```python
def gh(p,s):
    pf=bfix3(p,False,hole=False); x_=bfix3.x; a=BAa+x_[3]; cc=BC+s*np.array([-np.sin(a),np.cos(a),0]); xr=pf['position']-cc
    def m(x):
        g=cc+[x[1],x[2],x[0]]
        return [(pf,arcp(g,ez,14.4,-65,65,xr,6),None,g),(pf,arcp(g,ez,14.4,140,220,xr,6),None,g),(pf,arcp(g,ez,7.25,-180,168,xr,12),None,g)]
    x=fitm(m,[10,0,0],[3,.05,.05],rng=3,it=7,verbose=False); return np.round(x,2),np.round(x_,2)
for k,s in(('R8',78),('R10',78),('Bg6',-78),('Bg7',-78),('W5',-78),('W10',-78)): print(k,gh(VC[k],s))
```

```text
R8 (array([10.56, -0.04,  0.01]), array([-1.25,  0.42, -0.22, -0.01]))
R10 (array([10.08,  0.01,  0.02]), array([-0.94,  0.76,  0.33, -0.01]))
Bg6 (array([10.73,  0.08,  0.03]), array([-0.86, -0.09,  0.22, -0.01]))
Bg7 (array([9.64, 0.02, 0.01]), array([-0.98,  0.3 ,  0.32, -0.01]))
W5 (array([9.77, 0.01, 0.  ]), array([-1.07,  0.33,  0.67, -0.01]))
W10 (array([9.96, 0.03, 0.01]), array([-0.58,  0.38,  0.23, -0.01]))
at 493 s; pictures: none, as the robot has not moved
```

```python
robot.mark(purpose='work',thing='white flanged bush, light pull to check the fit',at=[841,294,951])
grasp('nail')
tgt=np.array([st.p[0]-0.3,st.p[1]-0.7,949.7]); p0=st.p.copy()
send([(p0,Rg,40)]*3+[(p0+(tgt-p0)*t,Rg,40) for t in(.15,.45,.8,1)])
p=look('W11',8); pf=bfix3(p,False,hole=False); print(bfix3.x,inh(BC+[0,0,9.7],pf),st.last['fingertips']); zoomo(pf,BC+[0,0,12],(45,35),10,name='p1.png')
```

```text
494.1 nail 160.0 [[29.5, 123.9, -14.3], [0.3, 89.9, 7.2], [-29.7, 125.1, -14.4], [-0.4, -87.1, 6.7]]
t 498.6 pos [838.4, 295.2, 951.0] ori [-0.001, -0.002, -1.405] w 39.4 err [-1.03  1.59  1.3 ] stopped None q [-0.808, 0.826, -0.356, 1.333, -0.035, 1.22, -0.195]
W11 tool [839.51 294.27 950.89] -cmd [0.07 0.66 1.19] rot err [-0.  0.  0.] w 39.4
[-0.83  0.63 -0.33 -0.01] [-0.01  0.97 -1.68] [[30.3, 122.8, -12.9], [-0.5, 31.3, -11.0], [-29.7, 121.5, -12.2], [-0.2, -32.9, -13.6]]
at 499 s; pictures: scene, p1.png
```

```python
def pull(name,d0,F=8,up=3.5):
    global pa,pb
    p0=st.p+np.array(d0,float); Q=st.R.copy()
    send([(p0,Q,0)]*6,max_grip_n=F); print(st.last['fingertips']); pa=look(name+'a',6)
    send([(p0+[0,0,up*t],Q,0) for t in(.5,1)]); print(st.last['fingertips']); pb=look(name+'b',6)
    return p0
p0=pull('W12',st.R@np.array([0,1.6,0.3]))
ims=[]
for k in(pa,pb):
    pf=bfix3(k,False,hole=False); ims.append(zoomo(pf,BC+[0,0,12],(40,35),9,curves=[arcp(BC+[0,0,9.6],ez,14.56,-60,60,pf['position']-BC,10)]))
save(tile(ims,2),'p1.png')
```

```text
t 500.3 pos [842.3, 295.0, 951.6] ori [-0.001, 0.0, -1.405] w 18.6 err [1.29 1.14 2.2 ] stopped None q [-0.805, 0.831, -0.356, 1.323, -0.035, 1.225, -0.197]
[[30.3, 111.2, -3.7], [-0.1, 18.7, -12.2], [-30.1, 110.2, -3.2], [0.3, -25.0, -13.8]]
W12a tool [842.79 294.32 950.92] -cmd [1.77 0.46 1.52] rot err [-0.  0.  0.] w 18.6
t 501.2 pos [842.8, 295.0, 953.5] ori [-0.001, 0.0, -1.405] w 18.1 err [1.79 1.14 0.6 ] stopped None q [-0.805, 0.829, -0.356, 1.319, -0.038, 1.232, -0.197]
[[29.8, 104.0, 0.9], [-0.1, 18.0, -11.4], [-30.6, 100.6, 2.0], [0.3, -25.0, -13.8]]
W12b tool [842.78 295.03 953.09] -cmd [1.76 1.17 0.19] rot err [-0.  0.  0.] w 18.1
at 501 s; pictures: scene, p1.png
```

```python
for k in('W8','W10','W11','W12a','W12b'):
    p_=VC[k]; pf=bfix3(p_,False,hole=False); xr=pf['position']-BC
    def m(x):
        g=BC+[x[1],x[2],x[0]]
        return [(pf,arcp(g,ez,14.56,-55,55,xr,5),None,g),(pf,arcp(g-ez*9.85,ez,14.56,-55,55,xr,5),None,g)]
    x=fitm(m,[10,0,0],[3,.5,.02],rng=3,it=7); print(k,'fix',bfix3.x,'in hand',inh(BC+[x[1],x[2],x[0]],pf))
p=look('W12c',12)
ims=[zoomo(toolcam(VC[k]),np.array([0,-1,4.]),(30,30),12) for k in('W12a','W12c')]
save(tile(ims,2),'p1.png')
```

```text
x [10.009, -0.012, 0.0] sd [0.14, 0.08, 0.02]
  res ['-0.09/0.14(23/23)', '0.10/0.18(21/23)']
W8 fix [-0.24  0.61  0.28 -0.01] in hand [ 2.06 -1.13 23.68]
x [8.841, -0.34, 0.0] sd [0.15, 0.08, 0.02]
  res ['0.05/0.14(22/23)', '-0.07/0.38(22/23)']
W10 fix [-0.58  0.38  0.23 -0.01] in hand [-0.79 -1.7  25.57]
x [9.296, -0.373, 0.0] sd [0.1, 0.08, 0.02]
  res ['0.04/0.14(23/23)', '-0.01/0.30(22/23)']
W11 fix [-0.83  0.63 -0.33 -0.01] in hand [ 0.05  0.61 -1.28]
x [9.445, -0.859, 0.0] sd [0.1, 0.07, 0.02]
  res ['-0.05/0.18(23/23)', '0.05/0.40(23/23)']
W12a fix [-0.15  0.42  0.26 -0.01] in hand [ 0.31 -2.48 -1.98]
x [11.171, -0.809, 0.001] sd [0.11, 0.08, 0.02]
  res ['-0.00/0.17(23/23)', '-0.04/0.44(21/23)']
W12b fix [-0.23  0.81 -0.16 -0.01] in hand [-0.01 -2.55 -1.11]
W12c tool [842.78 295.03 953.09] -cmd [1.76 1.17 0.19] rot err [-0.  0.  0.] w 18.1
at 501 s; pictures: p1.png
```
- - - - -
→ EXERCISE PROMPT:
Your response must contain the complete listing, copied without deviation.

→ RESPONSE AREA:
```python
def gh(p,s):
    pf=bfix3(p,False,hole=False); x_=bfix3.x; a=BAa+x_[3]; cc=BC+s*np.array([-np.sin(a),np.cos(a),0]); xr=pf['position']-cc
    def m(x):
        g=cc+[x[1],x[2],x[0]]
        return [(pf,arcp(g,ez,14.4,-65,65,xr,6),None,g),(pf,arcp(g,ez,14.4,140,220,xr,6),None,g),(pf,arcp(g,ez,7.25,-180,168,xr,12),None,g)]
    x=fitm(m,[10,0,0],[3,.05,.05],rng=3,it=7,verbose=False); return np.round(x,2),np.round(x_,2)
for k,s in(('R8',78),('R10',78),('Bg6',-78),('Bg7',-78),('W5',-78),('W10',-78)): print(k,gh(VC[k],s))
```

```text
R8 (array([10.56, -0.04,  0.01]), array([-1.25,  0.42, -0.22, -0.01]))
R10 (array([10.08,  0.01,  0.02]), array([-0.94,  0.76,  0.33, -0.01]))
Bg6 (array([10.73,  0.08,  0.03]), array([-0.86, -0.09,  0.22, -0.01]))
Bg7 (array([9.64, 0.02, 0.01]), array([-0.98,  0.3 ,  0.32, -0.01]))
W5 (array([9.77, 0.01, 0.  ]), array([-1.07,  0.33,  0.67, -0.01]))
W10 (array([9.96, 0.03, 0.01]), array([-0.58,  0.38,  0.23, -0.01]))
at 493 s; pictures: none, as the robot has not moved
```

```python
robot.mark(purpose='work',thing='white flanged bush, light pull to check the fit',at=[841,294,951])
grasp('nail')
tgt=np.array([st.p[0]-0.3,st.p[1]-0.7,949.7]); p0=st.p.copy()
send([(p0,Rg,40)]*3+[(p0+(tgt-p0)*t,Rg,40) for t in(.15,.45,.8,1)])
p=look('W11',8); pf=bfix3(p,False,hole=False); print(bfix3.x,inh(BC+[0,0,9.7],pf),st.last['fingertips']); zoomo(pf,BC+[0,0,12],(45,35),10,name='p1.png')
```

```text
494.1 nail 160.0 [[29.5, 123.9, -14.3], [0.3, 89.9, 7.2], [-29.7, 125.1, -14.4], [-0.4, -87.1, 6.7]]
t 498.6 pos [838.4, 295.2, 951.0] ori [-0.001, -0.002, -1.405] w 39.4 err [-1.03  1.59  1.3 ] stopped None q [-0.808, 0.826, -0.356, 1.333, -0.035, 1.22, -0.195]
W11 tool [839.51 294.27 950.89] -cmd [0.07 0.66 1.19] rot err [-0.  0.  0.] w 39.4
[-0.83  0.63 -0.33 -0.01] [-0.01  0.97 -1.68] [[30.3, 122.8, -12.9], [-0.5, 31.3, -11.0], [-29.7, 121.5, -12.2], [-0.2, -32.9, -13.6]]
at 499 s; pictures: scene, p1.png
```

```python
def pull(name,d0,F=8,up=3.5):
    global pa,pb
    p0=st.p+np.array(d0,float); Q=st.R.copy()
    send([(p0,Q,0)]*6,max_grip_n=F); print(st.last['fingertips']); pa=look(name+'a',6)
    send([(p0+[0,0,up*t],Q,0) for t in(.5,1)]); print(st.last['fingertips']); pb=look(name+'b',6)
    return p0
p0=pull('W12',st.R@np.array([0,1.6,0.3]))
ims=[]
for k in(pa,pb):
    pf=bfix3(k,False,hole=False); ims.append(zoomo(pf,BC+[0,0,12],(40,35),9,curves=[arcp(BC+[0,0,9.6],ez,14.56,-60,60,pf['position']-BC,10)]))
save(tile(ims,2),'p1.png')
```

```text
t 500.3 pos [842.3, 295.0, 951.6] ori [-0.001, 0.0, -1.405] w 18.6 err [1.29 1.14 2.2 ] stopped None q [-0.805, 0.831, -0.356, 1.323, -0.035, 1.225, -0.197]
[[30.3, 111.2, -3.7], [-0.1, 18.7, -12.2], [-30.1, 110.2, -3.2], [0.3, -25.0, -13.8]]
W12a tool [842.79 294.32 950.92] -cmd [1.77 0.46 1.52] rot err [-0.  0.  0.] w 18.6
t 501.2 pos [842.8, 295.0, 953.5] ori [-0.001, 0.0, -1.405] w 18.1 err [1.79 1.14 0.6 ] stopped None q [-0.805, 0.829, -0.356, 1.319, -0.038, 1.232, -0.197]
[[29.8, 104.0, 0.9], [-0.1, 18.0, -11.4], [-30.6, 100.6, 2.0], [0.3, -25.0, -13.8]]
W12b tool [842.78 295.03 953.09] -cmd [1.76 1.17 0.19] rot err [-0.  0.  0.] w 18.1
at 501 s; pictures: scene, p1.png
```

```python
for k in('W8','W10','W11','W12a','W12b'):
    p_=VC[k]; pf=bfix3(p_,False,hole=False); xr=pf['position']-BC
    def m(x):
        g=BC+[x[1],x[2],x[0]]
        return [(pf,arcp(g,ez,14.56,-55,55,xr,5),None,g),(pf,arcp(g-ez*9.85,ez,14.56,-55,55,xr,5),None,g)]
    x=fitm(m,[10,0,0],[3,.5,.02],rng=3,it=7); print(k,'fix',bfix3.x,'in hand',inh(BC+[x[1],x[2],x[0]],pf))
p=look('W12c',12)
ims=[zoomo(toolcam(VC[k]),np.array([0,-1,4.]),(30,30),12) for k in('W12a','W12c')]
save(tile(ims,2),'p1.png')
```

```text
x [10.009, -0.012, 0.0] sd [0.14, 0.08, 0.02]
  res ['-0.09/0.14(23/23)', '0.10/0.18(21/23)']
W8 fix [-0.24  0.61  0.28 -0.01] in hand [ 2.06 -1.13 23.68]
x [8.841, -0.34, 0.0] sd [0.15, 0.08, 0.02]
  res ['0.05/0.14(22/23)', '-0.07/0.38(22/23)']
W10 fix [-0.58  0.38  0.23 -0.01] in hand [-0.79 -1.7  25.57]
x [9.296, -0.373, 0.0] sd [0.1, 0.08, 0.02]
  res ['0.04/0.14(23/23)', '-0.01/0.30(22/23)']
W11 fix [-0.83  0.63 -0.33 -0.01] in hand [ 0.05  0.61 -1.28]
x [9.445, -0.859, 0.0] sd [0.1, 0.07, 0.02]
  res ['-0.05/0.18(23/23)', '0.05/0.40(23/23)']
W12a fix [-0.15  0.42  0.26 -0.01] in hand [ 0.31 -2.48 -1.98]
x [11.171, -0.809, 0.001] sd [0.11, 0.08, 0.02]
  res ['-0.00/0.17(23/23)', '-0.04/0.44(21/23)']
W12b fix [-0.23  0.81 -0.16 -0.01] in hand [-0.01 -2.55 -1.11]
W12c tool [842.78 295.03 953.09] -cmd [1.76 1.17 0.19] rot err [-0.  0.  0.] w 18.1
at 501 s; pictures: p1.png
```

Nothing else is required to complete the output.